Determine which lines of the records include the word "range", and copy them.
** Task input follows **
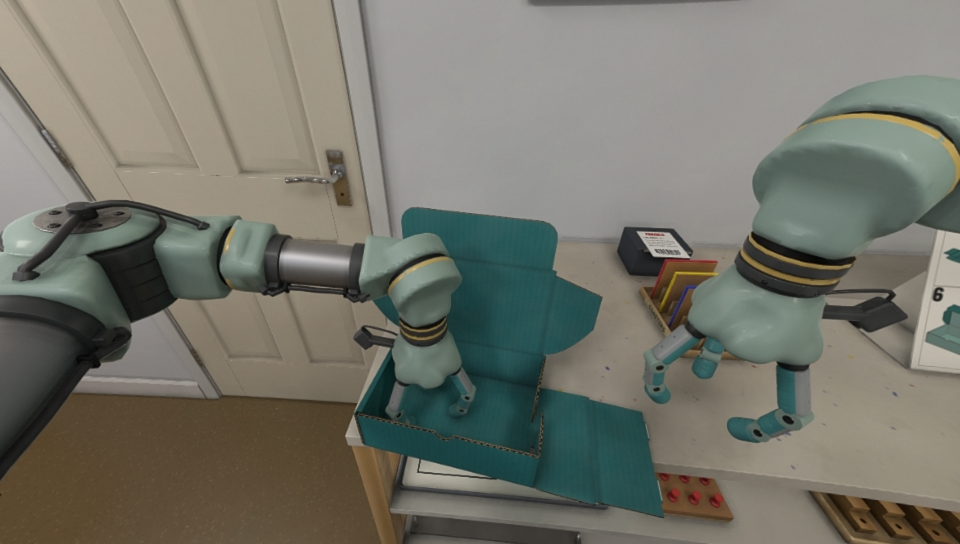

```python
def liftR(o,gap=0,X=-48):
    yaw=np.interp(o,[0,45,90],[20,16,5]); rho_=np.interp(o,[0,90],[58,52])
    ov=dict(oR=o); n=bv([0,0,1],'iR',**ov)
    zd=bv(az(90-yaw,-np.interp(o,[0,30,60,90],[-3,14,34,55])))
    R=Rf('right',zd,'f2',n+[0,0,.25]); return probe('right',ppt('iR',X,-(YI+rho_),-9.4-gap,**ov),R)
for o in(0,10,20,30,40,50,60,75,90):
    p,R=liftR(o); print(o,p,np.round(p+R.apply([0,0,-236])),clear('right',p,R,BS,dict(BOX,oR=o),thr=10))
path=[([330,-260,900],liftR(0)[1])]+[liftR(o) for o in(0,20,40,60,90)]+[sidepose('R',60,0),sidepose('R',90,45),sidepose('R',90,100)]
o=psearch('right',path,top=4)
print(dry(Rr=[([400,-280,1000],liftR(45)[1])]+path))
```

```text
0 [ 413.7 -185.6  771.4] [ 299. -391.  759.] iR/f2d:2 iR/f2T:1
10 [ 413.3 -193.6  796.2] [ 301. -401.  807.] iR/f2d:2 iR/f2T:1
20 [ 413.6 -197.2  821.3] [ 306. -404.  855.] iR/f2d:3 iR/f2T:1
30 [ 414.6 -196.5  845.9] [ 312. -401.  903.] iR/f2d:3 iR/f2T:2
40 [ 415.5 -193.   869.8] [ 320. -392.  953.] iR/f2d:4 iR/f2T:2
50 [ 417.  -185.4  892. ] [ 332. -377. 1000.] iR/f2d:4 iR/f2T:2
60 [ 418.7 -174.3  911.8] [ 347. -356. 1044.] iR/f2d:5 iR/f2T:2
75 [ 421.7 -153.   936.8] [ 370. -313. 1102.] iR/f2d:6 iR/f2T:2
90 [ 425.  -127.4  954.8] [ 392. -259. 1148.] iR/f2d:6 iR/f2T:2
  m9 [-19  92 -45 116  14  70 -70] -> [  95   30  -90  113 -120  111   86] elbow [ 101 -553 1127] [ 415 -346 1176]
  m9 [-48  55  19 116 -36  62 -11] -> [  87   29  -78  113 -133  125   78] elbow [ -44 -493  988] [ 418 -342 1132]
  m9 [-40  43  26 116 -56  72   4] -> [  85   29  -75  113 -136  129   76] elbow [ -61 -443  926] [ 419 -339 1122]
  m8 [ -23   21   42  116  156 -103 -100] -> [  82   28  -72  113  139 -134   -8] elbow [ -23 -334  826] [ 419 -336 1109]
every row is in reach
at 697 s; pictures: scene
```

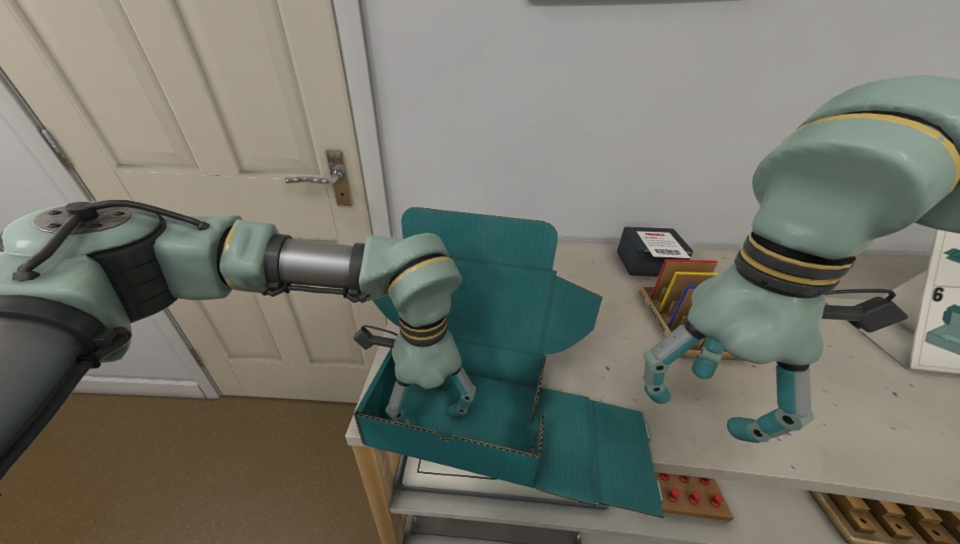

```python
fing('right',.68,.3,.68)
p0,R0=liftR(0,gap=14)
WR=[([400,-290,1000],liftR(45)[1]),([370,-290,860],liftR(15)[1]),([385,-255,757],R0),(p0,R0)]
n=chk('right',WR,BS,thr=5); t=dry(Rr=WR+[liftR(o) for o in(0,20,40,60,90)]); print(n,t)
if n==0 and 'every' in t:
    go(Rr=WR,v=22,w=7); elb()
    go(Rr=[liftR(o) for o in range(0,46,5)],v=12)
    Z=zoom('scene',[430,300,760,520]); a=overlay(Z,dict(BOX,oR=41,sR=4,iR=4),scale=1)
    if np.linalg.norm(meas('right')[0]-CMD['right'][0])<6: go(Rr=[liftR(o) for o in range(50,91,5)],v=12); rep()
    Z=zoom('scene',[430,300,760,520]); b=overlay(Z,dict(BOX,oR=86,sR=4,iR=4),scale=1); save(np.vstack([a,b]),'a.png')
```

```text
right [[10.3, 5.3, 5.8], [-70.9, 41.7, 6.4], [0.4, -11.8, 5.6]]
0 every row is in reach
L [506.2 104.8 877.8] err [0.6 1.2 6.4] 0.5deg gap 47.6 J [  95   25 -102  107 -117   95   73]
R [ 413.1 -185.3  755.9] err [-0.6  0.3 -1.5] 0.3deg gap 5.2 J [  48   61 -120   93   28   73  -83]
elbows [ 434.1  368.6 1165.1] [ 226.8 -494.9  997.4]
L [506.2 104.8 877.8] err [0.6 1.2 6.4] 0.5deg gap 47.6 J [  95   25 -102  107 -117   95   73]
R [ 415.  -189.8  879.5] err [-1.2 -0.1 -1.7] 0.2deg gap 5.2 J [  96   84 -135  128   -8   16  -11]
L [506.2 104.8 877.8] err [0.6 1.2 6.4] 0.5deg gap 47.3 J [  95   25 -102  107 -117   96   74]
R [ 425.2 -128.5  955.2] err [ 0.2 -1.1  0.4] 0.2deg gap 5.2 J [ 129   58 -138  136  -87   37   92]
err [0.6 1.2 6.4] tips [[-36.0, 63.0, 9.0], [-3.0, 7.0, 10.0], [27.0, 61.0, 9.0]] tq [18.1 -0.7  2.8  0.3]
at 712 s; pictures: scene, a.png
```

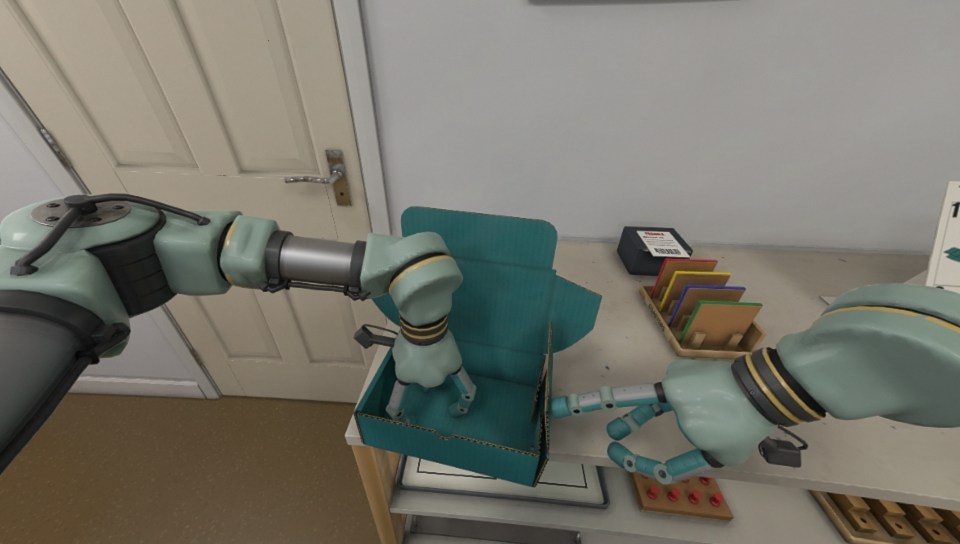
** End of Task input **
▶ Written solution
    go(Rr=[liftR(o) for o in range(0,46,5)],v=12)
    if np.linalg.norm(meas('right')[0]-CMD['right'][0])<6: go(Rr=[liftR(o) for o in range(50,91,5)],v=12); rep()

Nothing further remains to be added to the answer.